31 marzo 2011

La Vita Agra

Questa storia della provenienza turca non era la prima volta che saltava fuori. In effetti, l'unione dell'apprezzevole passione per le lampade facciali del Maestroni alla mia disdicevole pigrizia nel farmi la barba, ci rendeva una bizzarro duo più simile a mercanti di stoffe di Ankara, piuttosto che ad allegri studenti un po' scemi della Pianura Padana.
<< Devo smetterla con queste cazzo di lampade. >>
<< Ah, Italians? Che strano, non l'avrei mai detto! >>
Parlava solo la bionda. Subito si presenta: Olesja.
Olesja non era un bel nome: aveva un che di rotondo e di infido. Il software era tipicamente russo: bionda come un cherubino, la pelle bianca di latte, i denti perfetti, lo sguardo arrogante, una di quelle che quando fanno le foto davanti al Colosseo tirano fuori il culo e si mettono di tre quarti con la bocca a cuoricino. L'amica castana era più carina: era chiaro che subiva l'influenza ed il carisma da oligarca di questa Olesja: ci guardava con questi grandi occhi spalancati come un pulcino bagnato, sforzandosi di sorridere quando il discorso le pareva richiedere una risata generale. Dietro a quel muso da brava bimba non si nascondeva certo una mente eccelsa, questo era fin troppo palese.
<< Scusate la domanda, ma... siete gay? >>
<< Solo nei giorni festivi. >> Faccio io. Risatina della castana. Ancora non si sapeva il suo nome.

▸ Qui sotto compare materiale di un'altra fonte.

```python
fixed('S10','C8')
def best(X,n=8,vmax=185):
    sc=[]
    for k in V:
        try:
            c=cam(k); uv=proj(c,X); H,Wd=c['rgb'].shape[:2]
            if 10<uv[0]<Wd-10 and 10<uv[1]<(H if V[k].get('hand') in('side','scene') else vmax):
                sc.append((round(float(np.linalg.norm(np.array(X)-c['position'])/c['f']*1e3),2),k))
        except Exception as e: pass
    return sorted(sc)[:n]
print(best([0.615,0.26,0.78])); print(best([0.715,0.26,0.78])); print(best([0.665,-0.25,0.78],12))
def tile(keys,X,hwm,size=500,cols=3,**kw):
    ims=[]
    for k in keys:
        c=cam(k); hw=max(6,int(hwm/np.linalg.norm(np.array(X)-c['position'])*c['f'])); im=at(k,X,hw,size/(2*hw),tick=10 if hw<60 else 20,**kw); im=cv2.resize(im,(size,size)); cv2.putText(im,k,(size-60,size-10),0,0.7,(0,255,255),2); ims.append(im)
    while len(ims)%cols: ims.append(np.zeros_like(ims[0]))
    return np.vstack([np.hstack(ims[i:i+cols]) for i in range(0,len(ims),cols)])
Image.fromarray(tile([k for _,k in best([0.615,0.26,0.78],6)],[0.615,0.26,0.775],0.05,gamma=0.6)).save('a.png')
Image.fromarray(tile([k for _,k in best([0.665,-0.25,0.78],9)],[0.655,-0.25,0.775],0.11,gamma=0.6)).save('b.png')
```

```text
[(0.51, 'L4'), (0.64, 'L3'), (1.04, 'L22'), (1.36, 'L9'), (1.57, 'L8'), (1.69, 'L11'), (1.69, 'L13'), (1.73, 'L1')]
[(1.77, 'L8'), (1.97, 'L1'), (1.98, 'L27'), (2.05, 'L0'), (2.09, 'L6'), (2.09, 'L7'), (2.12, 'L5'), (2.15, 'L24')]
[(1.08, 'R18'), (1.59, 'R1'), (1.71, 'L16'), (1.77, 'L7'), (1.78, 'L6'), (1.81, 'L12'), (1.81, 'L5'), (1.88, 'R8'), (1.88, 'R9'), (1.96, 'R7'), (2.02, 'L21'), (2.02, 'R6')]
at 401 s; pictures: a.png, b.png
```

<< Lo sapete, vero, che al Propaganda stasera c'è la serata gay? >>
<< No, cazzo, che non lo sapevamo! >>
Comunico la triste news agli altri amici. Said e Sultan non la prendono certo bene: Allah ama ancora meno gli omosessuali di quanto non li ami il nostro buon Dio. Che fare quindi? In effetti tutti questi uomini variopinti attorno a noi dovevano suggerire qualcosa... ah, perdiana, se solo avessimo un po' di quel che si dice: intuito femminile
Mentre discutiamo dei futuri passi, Said si allontana dal gruppo e si avvicina ad Olesja, la scruta un po', se la studia, dall'alto in basso, da destra a sinistra, come se fosse un bel manzo d'esposizione al mercato della carne di Teheran, e con il suo inglese zoppicante attacca:
<< Ma... quanto vuoi? >> Serio e franco come un esattore delle tasse. Questi musulmani mica si fanno fermare da nulla, è gente cresciuta nella polvere, gente con le palle quadrate.

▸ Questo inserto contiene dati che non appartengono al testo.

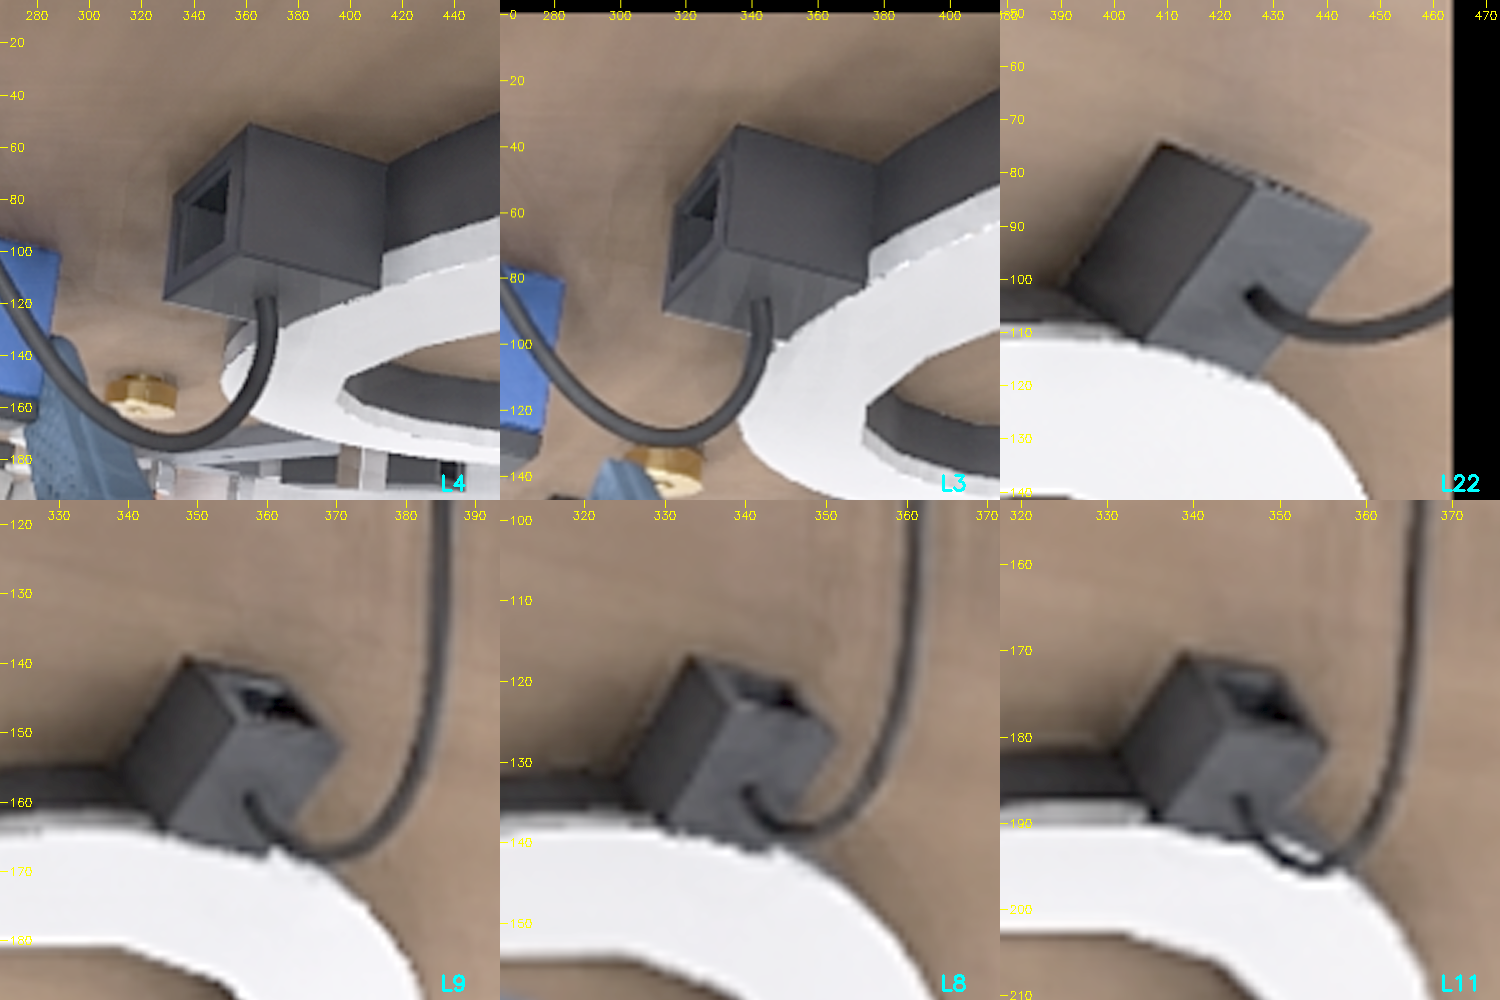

Olesja però pare non condividere la mia positiva visione del mondo musulmano, ed infuriata come un toro castigliano per il terribile misunderstanding, buttando fumi neri dalle narici, prende per mano l'amica castana, ci intima, o meglio, ci comanda, di seguirla, invito circoscritto agli uomini battezzati secondo il rito cristiano lì presenti, ed è così che, senza capirci nulla, ci ritroviamo in mezzo alla strada con il pollice fuori, alla ricerca di un taxi che ci avrebbe portato Dio solo da dove, taxi che ovviamente non tarda a fermarsi: la contrattazione è rapidissima, Olesja tira fuori un portafoglio il cui valore di mercato supera di gran lunga tutti gli stipendi che vedrò da qui alla fine dei miei giorni e con un terribile dito da imperatore romano ci indica di sederci nei sedili posteriori: sprofondiamo come sacchi di patate irlandesi sulle poltroncine impolverate di questa macchina bellissima, un fulgido esempio di nido per acari su quattro ruote motrici.

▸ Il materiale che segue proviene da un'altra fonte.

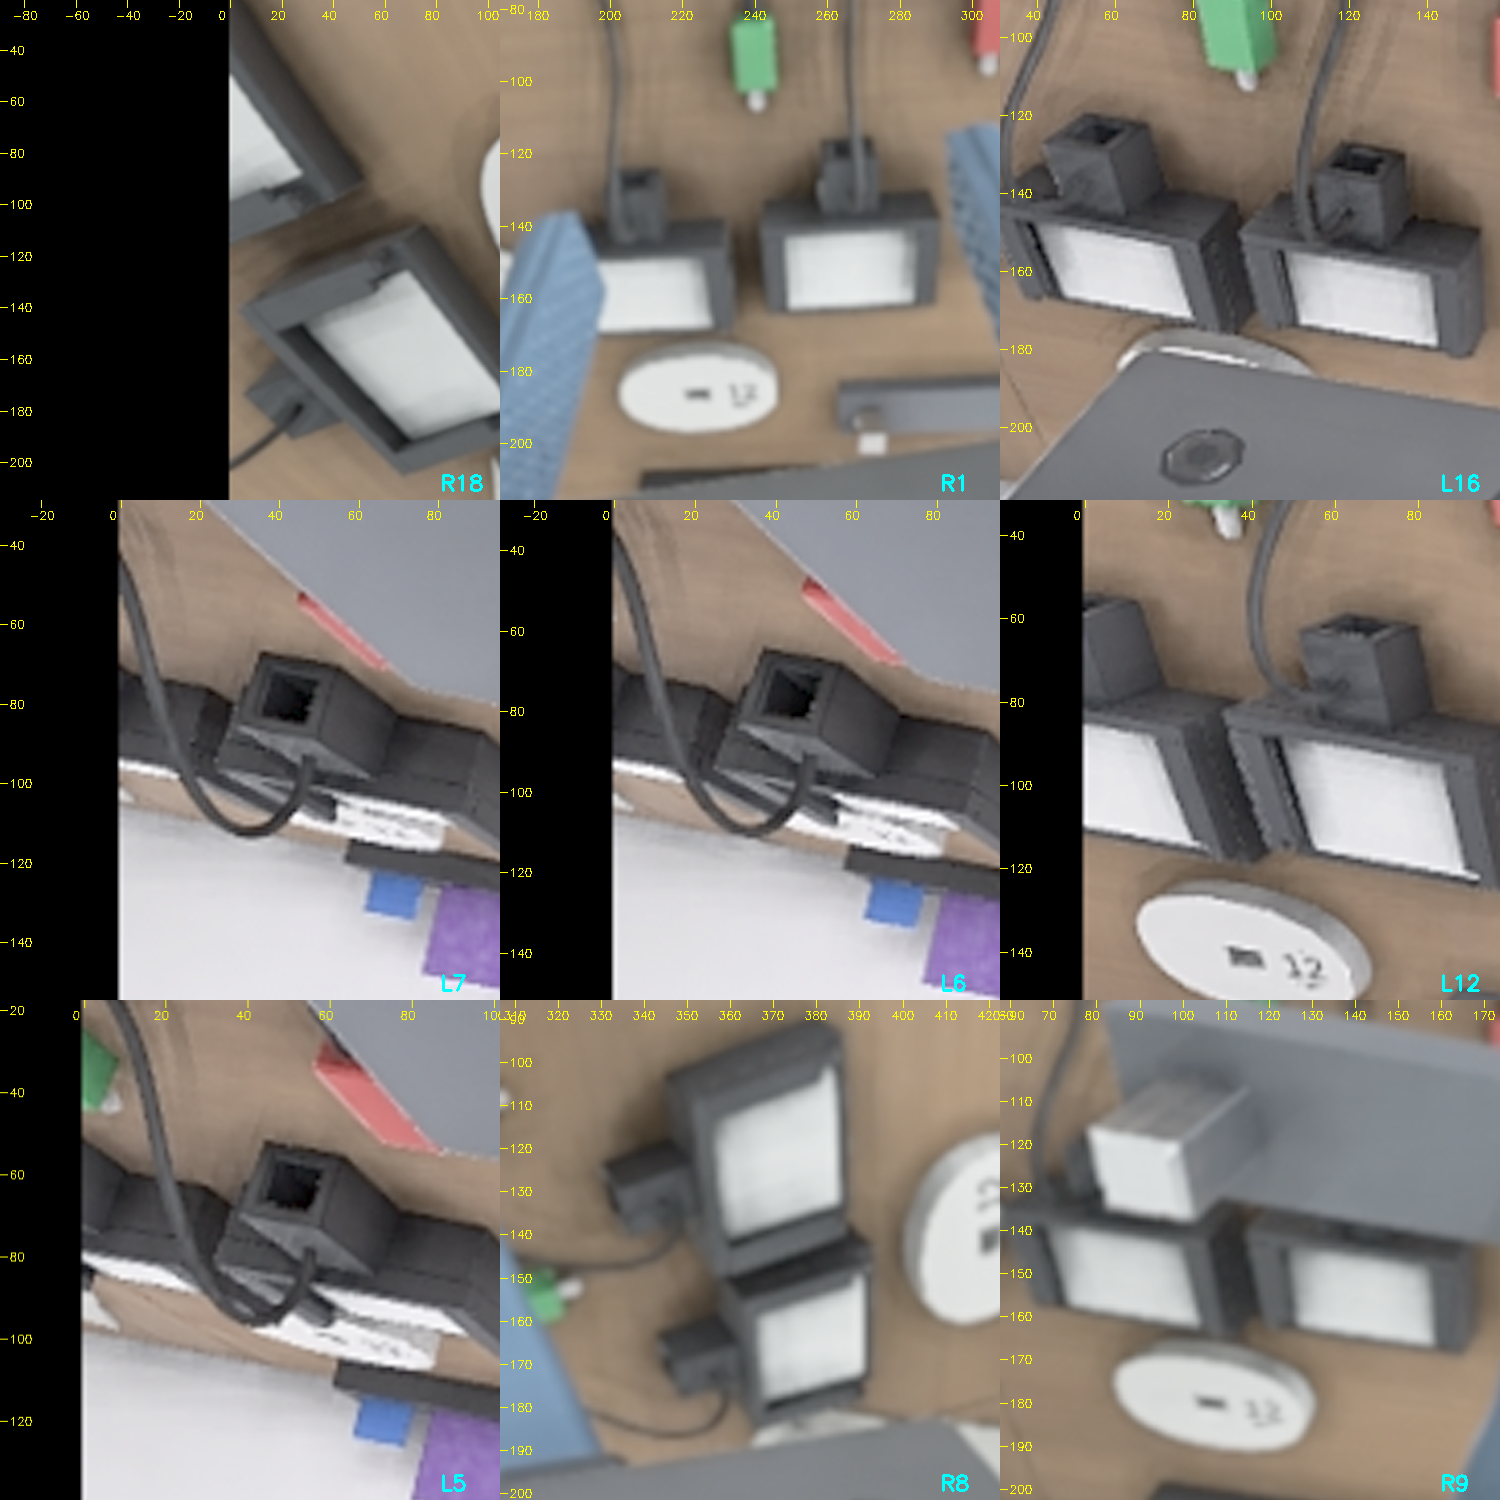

Staremmo stretti in quattro, figuriamoci se siamo, compresi il guidatore – kazako d'ordinanza dai capelli untuosi come brillantina – in sei. Olesja si mette davanti, e ci mancherebbe altro, chi la contraddice quella? Noi uomini dietro, e la pischella castana sulle mie gambe: questa disgraziata muta ha un terrificante culo a mela della Valtellina, ed io devo far ricorso a tutte le mie migliori arti magiche per non cadere in oscuri pensieri ed in situazioni più o meno disdicevoli: penso a Margherita Hack che mi prepara una frittata con i wurstel in perizoma, penso a Rita Levi Montalcini in giarrettiere nere che mi declama William Butler Yeats, penso a Luciana Littizzetto che mi fa un massaggio cinese. Dopo ogni curva, che il nostro kazako volante prendeva a velocità costantemente troppo sostenute, la bella fanciulla si strofinava sempre un poco per riprendere la posizione originaria, proprio come un serpente od uno spazzolino da denti, e la situazione, nonostante la mia solita enorme buona volontà e purezza di spirito, si andava complicandosi a ritmi esponenziali.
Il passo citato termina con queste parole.